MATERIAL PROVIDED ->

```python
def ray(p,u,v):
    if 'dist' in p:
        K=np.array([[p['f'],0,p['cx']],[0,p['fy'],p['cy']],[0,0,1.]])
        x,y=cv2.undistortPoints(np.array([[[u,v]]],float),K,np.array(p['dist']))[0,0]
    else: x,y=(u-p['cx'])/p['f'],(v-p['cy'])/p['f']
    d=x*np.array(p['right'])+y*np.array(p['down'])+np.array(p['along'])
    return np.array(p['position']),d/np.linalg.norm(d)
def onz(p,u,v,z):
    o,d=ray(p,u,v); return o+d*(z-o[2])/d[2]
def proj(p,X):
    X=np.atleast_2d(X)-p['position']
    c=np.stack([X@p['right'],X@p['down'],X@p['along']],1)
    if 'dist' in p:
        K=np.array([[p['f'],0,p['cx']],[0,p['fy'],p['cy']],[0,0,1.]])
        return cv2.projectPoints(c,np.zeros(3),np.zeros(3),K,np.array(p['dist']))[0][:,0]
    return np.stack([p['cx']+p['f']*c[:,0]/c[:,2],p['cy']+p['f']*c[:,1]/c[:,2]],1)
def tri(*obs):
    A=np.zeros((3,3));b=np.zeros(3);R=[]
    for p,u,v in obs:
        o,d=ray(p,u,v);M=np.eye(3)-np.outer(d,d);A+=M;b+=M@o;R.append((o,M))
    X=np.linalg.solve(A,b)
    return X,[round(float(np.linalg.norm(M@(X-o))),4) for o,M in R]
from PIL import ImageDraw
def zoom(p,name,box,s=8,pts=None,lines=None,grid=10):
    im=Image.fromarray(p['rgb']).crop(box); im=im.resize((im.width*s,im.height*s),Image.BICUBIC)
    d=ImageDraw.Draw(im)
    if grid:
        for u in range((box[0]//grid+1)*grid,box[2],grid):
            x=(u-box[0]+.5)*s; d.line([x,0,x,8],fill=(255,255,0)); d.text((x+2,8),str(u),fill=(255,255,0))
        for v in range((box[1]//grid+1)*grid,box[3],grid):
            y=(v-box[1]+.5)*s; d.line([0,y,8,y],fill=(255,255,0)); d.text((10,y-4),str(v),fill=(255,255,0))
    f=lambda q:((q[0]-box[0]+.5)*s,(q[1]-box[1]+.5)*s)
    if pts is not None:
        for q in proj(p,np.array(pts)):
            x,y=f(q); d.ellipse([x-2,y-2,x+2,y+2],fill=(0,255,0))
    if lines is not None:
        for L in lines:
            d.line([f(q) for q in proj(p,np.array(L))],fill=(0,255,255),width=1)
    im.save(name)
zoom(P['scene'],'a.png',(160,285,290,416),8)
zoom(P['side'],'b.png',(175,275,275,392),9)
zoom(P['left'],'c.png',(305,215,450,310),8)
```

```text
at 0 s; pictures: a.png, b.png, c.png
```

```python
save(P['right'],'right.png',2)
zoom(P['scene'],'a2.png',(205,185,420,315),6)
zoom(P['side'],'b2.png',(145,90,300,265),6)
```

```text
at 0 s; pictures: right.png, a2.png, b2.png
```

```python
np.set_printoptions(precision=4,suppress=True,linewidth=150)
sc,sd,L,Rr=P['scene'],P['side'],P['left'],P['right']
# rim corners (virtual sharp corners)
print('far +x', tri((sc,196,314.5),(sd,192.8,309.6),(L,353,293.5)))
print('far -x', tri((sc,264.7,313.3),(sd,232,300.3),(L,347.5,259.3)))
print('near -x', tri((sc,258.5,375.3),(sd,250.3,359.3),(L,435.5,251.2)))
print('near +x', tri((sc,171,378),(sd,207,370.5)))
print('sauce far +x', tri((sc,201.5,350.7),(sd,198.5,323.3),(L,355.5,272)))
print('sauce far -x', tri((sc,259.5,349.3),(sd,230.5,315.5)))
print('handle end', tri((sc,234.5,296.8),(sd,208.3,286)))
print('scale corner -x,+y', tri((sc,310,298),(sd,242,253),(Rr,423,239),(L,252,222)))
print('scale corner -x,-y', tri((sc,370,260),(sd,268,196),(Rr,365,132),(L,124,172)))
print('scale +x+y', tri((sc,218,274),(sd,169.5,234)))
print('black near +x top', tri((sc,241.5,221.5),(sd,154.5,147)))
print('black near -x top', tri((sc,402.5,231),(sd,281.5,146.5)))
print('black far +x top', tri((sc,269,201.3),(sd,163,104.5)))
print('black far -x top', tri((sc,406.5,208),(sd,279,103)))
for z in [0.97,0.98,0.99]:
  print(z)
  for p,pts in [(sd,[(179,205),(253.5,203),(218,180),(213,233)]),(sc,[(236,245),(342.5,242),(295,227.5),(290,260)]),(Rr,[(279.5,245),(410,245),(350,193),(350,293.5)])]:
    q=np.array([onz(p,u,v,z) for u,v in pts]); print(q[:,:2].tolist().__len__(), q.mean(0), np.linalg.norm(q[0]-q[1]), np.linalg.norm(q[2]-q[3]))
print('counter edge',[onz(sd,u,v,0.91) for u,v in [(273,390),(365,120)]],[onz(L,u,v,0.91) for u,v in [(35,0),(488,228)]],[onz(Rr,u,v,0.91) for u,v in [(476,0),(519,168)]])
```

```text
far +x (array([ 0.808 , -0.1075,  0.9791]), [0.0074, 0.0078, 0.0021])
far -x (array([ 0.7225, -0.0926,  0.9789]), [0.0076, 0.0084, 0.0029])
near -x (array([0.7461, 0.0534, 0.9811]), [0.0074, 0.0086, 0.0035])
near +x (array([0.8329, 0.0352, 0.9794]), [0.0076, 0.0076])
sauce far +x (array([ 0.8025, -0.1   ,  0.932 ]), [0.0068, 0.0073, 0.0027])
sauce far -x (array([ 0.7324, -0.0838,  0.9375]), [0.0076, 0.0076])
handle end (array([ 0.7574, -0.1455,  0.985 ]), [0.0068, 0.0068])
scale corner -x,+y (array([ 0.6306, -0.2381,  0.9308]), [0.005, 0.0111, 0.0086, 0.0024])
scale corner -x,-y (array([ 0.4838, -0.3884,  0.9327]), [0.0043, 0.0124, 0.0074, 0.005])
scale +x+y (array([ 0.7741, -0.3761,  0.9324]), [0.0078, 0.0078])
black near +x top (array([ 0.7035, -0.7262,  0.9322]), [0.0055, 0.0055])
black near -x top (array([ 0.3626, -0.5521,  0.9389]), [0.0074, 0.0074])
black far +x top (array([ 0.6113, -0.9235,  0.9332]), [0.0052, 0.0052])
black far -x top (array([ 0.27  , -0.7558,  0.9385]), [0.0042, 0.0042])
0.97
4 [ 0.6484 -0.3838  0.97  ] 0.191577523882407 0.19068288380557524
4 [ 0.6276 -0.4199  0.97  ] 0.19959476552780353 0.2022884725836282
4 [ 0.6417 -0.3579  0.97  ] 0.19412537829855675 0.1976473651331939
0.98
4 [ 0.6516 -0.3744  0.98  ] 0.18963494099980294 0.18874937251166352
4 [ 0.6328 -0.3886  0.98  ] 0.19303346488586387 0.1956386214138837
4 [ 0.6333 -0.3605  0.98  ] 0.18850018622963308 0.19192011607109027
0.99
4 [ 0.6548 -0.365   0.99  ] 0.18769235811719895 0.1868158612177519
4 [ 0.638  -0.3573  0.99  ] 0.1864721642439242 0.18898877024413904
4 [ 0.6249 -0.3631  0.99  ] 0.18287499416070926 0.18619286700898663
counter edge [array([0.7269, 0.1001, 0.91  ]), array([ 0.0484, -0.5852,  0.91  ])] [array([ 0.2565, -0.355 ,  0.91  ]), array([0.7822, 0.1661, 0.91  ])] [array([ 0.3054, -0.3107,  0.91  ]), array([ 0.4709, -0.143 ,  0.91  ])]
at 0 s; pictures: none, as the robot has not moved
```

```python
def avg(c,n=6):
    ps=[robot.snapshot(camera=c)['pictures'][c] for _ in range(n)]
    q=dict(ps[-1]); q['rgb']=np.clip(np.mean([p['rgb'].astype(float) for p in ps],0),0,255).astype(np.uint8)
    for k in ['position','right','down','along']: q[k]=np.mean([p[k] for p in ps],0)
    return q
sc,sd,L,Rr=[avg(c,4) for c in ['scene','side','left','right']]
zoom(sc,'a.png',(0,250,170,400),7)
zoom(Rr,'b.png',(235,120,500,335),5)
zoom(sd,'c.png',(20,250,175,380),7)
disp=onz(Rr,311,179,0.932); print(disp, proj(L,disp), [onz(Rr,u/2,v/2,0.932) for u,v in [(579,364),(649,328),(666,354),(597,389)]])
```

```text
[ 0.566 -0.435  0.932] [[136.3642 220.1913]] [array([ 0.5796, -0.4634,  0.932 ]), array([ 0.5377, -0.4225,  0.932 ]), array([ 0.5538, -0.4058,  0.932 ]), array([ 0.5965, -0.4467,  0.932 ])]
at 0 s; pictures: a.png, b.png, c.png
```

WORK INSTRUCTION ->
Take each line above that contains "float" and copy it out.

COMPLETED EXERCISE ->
        x,y=cv2.undistortPoints(np.array([[[u,v]]],float),K,np.array(p['dist']))[0,0]
    return X,[round(float(np.linalg.norm(M@(X-o))),4) for o,M in R]
    q=dict(ps[-1]); q['rgb']=np.clip(np.mean([p['rgb'].astype(float) for p in ps],0),0,255).astype(np.uint8)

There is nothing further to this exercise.